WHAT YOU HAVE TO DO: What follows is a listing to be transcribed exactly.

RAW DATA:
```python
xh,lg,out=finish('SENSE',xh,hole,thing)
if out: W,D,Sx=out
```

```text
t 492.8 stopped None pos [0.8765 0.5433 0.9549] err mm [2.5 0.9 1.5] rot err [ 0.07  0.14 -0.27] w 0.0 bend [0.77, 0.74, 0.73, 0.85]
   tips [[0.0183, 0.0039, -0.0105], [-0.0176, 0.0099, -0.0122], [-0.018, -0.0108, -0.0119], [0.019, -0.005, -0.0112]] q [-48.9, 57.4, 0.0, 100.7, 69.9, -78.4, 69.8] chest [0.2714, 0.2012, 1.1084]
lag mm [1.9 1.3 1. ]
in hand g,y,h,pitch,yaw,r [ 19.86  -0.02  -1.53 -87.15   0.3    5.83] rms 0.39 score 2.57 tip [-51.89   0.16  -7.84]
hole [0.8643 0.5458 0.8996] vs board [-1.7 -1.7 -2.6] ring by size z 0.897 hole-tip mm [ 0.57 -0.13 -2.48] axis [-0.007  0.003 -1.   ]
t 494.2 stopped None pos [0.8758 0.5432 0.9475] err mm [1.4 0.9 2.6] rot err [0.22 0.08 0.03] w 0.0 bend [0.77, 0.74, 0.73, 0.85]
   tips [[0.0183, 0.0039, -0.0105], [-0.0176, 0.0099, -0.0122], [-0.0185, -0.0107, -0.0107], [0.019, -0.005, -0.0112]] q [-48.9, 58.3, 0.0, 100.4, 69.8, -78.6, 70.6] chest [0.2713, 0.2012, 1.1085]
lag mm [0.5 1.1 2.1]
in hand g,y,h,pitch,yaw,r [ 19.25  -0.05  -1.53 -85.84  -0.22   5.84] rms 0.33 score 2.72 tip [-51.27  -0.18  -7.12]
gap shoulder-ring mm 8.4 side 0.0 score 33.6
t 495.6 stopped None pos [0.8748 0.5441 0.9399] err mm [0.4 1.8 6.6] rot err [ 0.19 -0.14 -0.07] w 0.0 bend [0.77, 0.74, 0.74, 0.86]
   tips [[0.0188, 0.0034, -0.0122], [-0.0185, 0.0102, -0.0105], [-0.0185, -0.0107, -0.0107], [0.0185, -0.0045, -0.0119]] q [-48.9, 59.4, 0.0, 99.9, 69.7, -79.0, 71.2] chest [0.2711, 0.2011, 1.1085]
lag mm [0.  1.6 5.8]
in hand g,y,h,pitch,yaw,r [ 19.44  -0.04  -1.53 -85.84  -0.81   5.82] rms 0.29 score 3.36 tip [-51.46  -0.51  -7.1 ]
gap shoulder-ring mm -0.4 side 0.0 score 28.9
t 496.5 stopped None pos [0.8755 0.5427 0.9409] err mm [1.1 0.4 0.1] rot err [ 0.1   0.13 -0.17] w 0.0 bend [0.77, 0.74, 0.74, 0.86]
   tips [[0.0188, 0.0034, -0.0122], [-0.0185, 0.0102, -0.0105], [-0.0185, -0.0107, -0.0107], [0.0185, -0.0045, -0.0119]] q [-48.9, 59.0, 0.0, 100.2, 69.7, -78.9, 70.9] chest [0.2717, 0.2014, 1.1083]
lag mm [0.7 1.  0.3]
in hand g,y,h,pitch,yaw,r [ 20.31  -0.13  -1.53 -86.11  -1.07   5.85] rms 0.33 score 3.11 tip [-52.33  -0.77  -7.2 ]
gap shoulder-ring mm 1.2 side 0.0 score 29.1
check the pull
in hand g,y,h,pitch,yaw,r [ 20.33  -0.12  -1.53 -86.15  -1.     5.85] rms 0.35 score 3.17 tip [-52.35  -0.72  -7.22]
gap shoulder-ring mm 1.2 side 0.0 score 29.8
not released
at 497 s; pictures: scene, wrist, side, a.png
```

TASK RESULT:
```python
xh,lg,out=finish('SENSE',xh,hole,thing)
if out: W,D,Sx=out
```

```text
t 492.8 stopped None pos [0.8765 0.5433 0.9549] err mm [2.5 0.9 1.5] rot err [ 0.07  0.14 -0.27] w 0.0 bend [0.77, 0.74, 0.73, 0.85]
   tips [[0.0183, 0.0039, -0.0105], [-0.0176, 0.0099, -0.0122], [-0.018, -0.0108, -0.0119], [0.019, -0.005, -0.0112]] q [-48.9, 57.4, 0.0, 100.7, 69.9, -78.4, 69.8] chest [0.2714, 0.2012, 1.1084]
lag mm [1.9 1.3 1. ]
in hand g,y,h,pitch,yaw,r [ 19.86  -0.02  -1.53 -87.15   0.3    5.83] rms 0.39 score 2.57 tip [-51.89   0.16  -7.84]
hole [0.8643 0.5458 0.8996] vs board [-1.7 -1.7 -2.6] ring by size z 0.897 hole-tip mm [ 0.57 -0.13 -2.48] axis [-0.007  0.003 -1.   ]
t 494.2 stopped None pos [0.8758 0.5432 0.9475] err mm [1.4 0.9 2.6] rot err [0.22 0.08 0.03] w 0.0 bend [0.77, 0.74, 0.73, 0.85]
   tips [[0.0183, 0.0039, -0.0105], [-0.0176, 0.0099, -0.0122], [-0.0185, -0.0107, -0.0107], [0.019, -0.005, -0.0112]] q [-48.9, 58.3, 0.0, 100.4, 69.8, -78.6, 70.6] chest [0.2713, 0.2012, 1.1085]
lag mm [0.5 1.1 2.1]
in hand g,y,h,pitch,yaw,r [ 19.25  -0.05  -1.53 -85.84  -0.22   5.84] rms 0.33 score 2.72 tip [-51.27  -0.18  -7.12]
gap shoulder-ring mm 8.4 side 0.0 score 33.6
t 495.6 stopped None pos [0.8748 0.5441 0.9399] err mm [0.4 1.8 6.6] rot err [ 0.19 -0.14 -0.07] w 0.0 bend [0.77, 0.74, 0.74, 0.86]
   tips [[0.0188, 0.0034, -0.0122], [-0.0185, 0.0102, -0.0105], [-0.0185, -0.0107, -0.0107], [0.0185, -0.0045, -0.0119]] q [-48.9, 59.4, 0.0, 99.9, 69.7, -79.0, 71.2] chest [0.2711, 0.2011, 1.1085]
lag mm [0.  1.6 5.8]
in hand g,y,h,pitch,yaw,r [ 19.44  -0.04  -1.53 -85.84  -0.81   5.82] rms 0.29 score 3.36 tip [-51.46  -0.51  -7.1 ]
gap shoulder-ring mm -0.4 side 0.0 score 28.9
t 496.5 stopped None pos [0.8755 0.5427 0.9409] err mm [1.1 0.4 0.1] rot err [ 0.1   0.13 -0.17] w 0.0 bend [0.77, 0.74, 0.74, 0.86]
   tips [[0.0188, 0.0034, -0.0122], [-0.0185, 0.0102, -0.0105], [-0.0185, -0.0107, -0.0107], [0.0185, -0.0045, -0.0119]] q [-48.9, 59.0, 0.0, 100.2, 69.7, -78.9, 70.9] chest [0.2717, 0.2014, 1.1083]
lag mm [0.7 1.  0.3]
in hand g,y,h,pitch,yaw,r [ 20.31  -0.13  -1.53 -86.11  -1.07   5.85] rms 0.33 score 3.11 tip [-52.33  -0.77  -7.2 ]
gap shoulder-ring mm 1.2 side 0.0 score 29.1
check the pull
in hand g,y,h,pitch,yaw,r [ 20.33  -0.12  -1.53 -86.15  -1.     5.85] rms 0.35 score 3.17 tip [-52.35  -0.72  -7.22]
gap shoulder-ring mm 1.2 side 0.0 score 29.8
not released
at 497 s; pictures: scene, wrist, side, a.png
```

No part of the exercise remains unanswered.